September 7, 2017 — Oxygen therapy does not improve survival in patients with heart attack symptoms, according to late-breaking research from the DETO2X-AMI Study presented in a Hot Line session at the European Society of Cardiology (ESC) Congress and published in the New England Journal of Medicine (NEJM).
“The DETO2X-AMI study questions the current practice of routine oxygen therapy for all patients with suspected myocardial infarction,” said first author Dr Robin Hofmann, a cardiologist from the Karolinska Institutet at Södersjukhuset, Stockholm, Sweden.

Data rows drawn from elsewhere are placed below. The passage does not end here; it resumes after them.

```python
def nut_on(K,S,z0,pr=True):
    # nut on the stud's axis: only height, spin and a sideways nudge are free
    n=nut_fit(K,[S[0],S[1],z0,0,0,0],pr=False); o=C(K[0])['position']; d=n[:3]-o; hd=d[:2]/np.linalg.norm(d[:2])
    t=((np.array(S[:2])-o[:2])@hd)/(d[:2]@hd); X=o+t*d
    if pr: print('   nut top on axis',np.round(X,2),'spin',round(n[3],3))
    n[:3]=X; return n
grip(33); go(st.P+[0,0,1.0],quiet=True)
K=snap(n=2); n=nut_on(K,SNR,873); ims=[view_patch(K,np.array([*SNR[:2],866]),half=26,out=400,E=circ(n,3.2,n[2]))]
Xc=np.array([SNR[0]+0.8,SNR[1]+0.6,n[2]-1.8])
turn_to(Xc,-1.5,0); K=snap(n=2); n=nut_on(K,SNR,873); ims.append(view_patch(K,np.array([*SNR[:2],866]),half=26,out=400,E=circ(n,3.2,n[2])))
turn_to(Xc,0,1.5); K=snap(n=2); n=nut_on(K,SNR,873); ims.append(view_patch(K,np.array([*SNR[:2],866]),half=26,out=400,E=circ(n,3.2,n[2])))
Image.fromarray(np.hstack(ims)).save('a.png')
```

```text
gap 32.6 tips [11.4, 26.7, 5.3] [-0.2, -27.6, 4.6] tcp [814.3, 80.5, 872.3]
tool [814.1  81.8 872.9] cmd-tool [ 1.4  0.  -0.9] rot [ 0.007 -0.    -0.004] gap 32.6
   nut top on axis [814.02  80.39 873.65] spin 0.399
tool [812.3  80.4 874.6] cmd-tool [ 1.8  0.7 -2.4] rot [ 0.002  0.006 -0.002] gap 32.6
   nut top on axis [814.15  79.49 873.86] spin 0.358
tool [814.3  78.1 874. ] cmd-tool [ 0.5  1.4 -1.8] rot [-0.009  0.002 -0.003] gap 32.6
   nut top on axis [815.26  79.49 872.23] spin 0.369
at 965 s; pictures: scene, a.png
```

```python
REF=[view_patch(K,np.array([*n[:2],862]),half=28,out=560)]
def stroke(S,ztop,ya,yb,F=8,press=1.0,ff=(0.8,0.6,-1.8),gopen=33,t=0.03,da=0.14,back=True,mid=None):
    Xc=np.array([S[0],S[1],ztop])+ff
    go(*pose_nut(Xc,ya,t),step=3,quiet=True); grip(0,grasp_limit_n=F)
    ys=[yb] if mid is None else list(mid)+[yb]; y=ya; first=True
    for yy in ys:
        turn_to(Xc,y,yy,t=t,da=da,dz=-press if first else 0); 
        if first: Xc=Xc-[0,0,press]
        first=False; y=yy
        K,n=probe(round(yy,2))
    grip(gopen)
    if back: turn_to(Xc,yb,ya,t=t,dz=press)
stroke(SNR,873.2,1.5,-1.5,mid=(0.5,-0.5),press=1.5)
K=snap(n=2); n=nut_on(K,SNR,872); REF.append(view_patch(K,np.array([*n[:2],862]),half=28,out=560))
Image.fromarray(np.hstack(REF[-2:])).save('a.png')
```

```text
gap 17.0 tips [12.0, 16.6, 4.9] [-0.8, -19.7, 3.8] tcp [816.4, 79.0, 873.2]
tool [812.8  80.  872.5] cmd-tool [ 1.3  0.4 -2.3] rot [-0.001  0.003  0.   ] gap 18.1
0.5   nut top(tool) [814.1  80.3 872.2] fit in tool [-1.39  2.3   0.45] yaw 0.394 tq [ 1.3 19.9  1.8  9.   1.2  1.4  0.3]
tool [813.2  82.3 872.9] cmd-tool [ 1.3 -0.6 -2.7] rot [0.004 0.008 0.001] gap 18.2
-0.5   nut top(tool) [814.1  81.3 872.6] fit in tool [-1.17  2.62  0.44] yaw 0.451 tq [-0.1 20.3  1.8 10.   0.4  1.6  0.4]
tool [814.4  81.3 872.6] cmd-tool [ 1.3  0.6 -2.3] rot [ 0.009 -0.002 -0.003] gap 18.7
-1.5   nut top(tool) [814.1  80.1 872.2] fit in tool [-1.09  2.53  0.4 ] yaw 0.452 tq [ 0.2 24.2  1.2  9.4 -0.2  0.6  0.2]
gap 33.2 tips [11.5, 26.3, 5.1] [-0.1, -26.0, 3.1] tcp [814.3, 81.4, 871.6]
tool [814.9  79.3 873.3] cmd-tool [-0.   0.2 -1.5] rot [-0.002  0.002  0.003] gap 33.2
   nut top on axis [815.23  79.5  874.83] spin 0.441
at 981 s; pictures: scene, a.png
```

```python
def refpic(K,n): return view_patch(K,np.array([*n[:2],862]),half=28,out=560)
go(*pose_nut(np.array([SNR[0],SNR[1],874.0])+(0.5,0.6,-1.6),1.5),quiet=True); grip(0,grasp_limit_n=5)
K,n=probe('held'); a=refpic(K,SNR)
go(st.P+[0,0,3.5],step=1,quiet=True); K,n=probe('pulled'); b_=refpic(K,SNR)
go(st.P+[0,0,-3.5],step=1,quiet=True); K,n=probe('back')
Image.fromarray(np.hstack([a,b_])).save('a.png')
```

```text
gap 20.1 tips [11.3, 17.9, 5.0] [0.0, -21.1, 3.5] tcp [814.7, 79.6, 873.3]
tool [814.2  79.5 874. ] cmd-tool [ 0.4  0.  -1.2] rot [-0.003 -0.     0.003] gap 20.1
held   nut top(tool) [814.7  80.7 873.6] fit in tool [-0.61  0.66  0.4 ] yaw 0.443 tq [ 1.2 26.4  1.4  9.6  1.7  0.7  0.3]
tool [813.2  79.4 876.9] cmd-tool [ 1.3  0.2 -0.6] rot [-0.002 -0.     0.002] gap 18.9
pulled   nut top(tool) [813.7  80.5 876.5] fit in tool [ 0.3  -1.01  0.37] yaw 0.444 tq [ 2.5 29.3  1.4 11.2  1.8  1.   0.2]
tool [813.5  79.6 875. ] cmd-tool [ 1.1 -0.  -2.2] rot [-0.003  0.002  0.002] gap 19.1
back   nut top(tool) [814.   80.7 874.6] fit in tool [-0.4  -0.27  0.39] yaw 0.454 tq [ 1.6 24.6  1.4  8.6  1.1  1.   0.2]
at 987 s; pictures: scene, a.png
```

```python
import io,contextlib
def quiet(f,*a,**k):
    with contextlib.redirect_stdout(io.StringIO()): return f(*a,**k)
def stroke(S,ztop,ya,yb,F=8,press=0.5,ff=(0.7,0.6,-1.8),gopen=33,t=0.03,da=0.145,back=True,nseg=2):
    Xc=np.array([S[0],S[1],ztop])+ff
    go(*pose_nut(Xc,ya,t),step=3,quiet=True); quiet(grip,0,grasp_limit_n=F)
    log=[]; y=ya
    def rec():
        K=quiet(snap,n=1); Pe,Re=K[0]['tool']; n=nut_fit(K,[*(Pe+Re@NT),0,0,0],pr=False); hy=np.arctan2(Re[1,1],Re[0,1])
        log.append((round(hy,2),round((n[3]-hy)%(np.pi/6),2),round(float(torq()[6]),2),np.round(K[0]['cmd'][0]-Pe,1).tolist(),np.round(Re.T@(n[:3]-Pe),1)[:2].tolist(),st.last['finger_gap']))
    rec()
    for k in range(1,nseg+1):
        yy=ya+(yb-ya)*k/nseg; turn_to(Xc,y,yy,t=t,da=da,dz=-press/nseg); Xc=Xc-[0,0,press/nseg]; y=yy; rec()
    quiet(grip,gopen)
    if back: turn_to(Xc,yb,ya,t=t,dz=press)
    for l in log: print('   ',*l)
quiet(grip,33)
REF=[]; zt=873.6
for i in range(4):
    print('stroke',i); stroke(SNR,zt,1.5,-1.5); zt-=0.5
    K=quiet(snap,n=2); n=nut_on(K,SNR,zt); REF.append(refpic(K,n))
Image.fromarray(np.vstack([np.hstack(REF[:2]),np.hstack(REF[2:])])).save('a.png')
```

This prospective, randomized, open-label trial enrolled 6,229 patients with suspected heart attack from 35 hospitals across Sweden. Half of the patients were assigned to oxygen given through an open face mask and the other half to room air without a mask.
The primary outcome, the mortality rate one year after randomization, was not statistically different between the two groups (5% in the oxygen group versus 5.1% in the air group). Similarly, there was no significant difference between the two groups for secondary endpoints, including the risk of a new heart attack or heart muscle injury measured by markers in the blood.
Even in patients at high risk, such as smokers, older patients, patients with diabetes, or patients with previous heart disease, the results were similar concerning mortality within one year.
European Society of Cardiology (ESC) guidelines on treatment of patients with ST-segment elevation myocardial infarction (STEMI) recommend oxygen (by mask or nasal prongs) for patients who are breathless, hypoxic, or have heart failure. They add that the systematic use of oxygen in patients without heart failure or dyspnoea (shortness of breath) “is at best uncertain”.
“ESC guidelines have gradually shifted towards more restrictive use of oxygen,” said author Prof. Stefan James, a cardiologist at Uppsala University, Uppsala, Sweden. “While the current recommendations were based on expert opinion only, we can now add substantial new data from our large clinical trial.”
“The study results will likely have an immediate impact on clinical practice and future guidelines,” he added. “Our findings do not support the routine use of oxygen therapy in all patients with symptoms of a heart attack. The general use of oxygen in these cases is still widespread in the world but can now be adjusted.”
A fear that oxygen therapy could be harmful arose after the AVOID trial found a larger infarct size in patients receiving oxygen therapy. “Routine oxygen therapy seems unnecessary in this patient group, but fortunately our data do not give any indication of increased risk for the patients on oxygen,” said Prof. James. “So all of us who have generally used oxygen for decades can now rest assured.”
The DETO2X-AMI trial is the first large-scale randomized trial of oxygen therapy in patients with suspected myocardial infarction to be large enough to reveal meaningful findings on mortality and morbidity. The study enrolled six times more patients than all previous randomized trials of this therapy combined and included a much broader range of patients to make the results relevant to everyday clinical practice.
The study’s registry-based randomized clinical trial protocol used national registries including SWEDEHEART for randomization, case record forms and follow-up. Dr Hofmann said: “With this design we could enrol 6 629 patients with high quality data in less than three years and keep overall costs to a fraction of a conventional randomized trial.”